A certain instructor last semester for one such writing class informed us that as writing majors we technically didn't really need to be attending college to learn how to write. He told us we were either going to be writers or we wouldn't, and it's not a matter of learning how to write so much as it is putting one's writing into practice and getting out there. So, here's the big question? Are "How to Write" books really a necessity? Does one need to pay someone to teach them how to become a writer?

In my experience, I find these "How to Write" books and the writing classes extremely helpful. The books my instructors chose to emphasize the classes' materials weren't your average hokey "first you do this, then do this" kind of guides.

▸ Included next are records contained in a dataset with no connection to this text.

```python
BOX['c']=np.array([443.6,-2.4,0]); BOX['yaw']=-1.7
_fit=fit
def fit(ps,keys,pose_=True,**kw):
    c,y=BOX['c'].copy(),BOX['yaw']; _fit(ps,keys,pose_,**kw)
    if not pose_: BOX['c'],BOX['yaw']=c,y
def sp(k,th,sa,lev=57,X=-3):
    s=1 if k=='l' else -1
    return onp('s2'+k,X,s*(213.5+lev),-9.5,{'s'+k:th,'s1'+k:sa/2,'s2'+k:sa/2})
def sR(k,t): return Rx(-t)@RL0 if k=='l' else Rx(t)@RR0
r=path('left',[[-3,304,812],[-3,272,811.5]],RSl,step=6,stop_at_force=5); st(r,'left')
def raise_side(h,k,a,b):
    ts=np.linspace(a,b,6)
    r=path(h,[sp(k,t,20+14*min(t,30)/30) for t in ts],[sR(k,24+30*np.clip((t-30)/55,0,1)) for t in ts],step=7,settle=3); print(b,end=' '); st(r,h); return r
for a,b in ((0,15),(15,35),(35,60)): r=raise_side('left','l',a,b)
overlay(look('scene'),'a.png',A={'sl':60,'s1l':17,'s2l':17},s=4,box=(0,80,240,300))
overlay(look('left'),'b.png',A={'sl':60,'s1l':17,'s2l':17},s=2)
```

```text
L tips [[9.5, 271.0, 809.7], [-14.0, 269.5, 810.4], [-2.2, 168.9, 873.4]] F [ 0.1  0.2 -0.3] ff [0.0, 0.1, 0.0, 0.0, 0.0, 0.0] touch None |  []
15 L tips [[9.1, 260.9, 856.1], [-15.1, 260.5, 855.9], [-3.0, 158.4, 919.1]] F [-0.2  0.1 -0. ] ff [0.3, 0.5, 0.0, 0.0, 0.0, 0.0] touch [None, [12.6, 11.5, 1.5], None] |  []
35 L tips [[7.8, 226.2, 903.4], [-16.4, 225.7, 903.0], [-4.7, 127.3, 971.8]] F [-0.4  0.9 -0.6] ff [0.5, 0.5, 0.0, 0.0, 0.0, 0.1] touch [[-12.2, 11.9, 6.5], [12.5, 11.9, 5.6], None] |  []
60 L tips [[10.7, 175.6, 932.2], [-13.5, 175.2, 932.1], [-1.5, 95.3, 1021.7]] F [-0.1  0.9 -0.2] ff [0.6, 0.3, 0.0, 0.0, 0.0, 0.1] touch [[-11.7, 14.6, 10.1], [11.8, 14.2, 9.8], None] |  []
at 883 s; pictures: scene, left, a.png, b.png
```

They mostly involved examining specimens of different authors' writing that were chosen on a basis of style, dialogue, or some other aspect that all creative writing involves, which would then be discussed in the text, followed by writing exercises for the student to put in to practice. In class we would talk about the material in the texts or workshop our own writing. Workshop in class is a great help to me as a writer because it gives me a chance to share my work with someone on the same learning level as myself, get feedback, and learn from what others are doing.

Do you need to go to school to learn how to write? Not necessarily, but the experience of being in a classroom setting with other writers definitely has helped me to feel more confident in what I am doing and has helped me to take what I learn and apply it outside of the classroom on my own.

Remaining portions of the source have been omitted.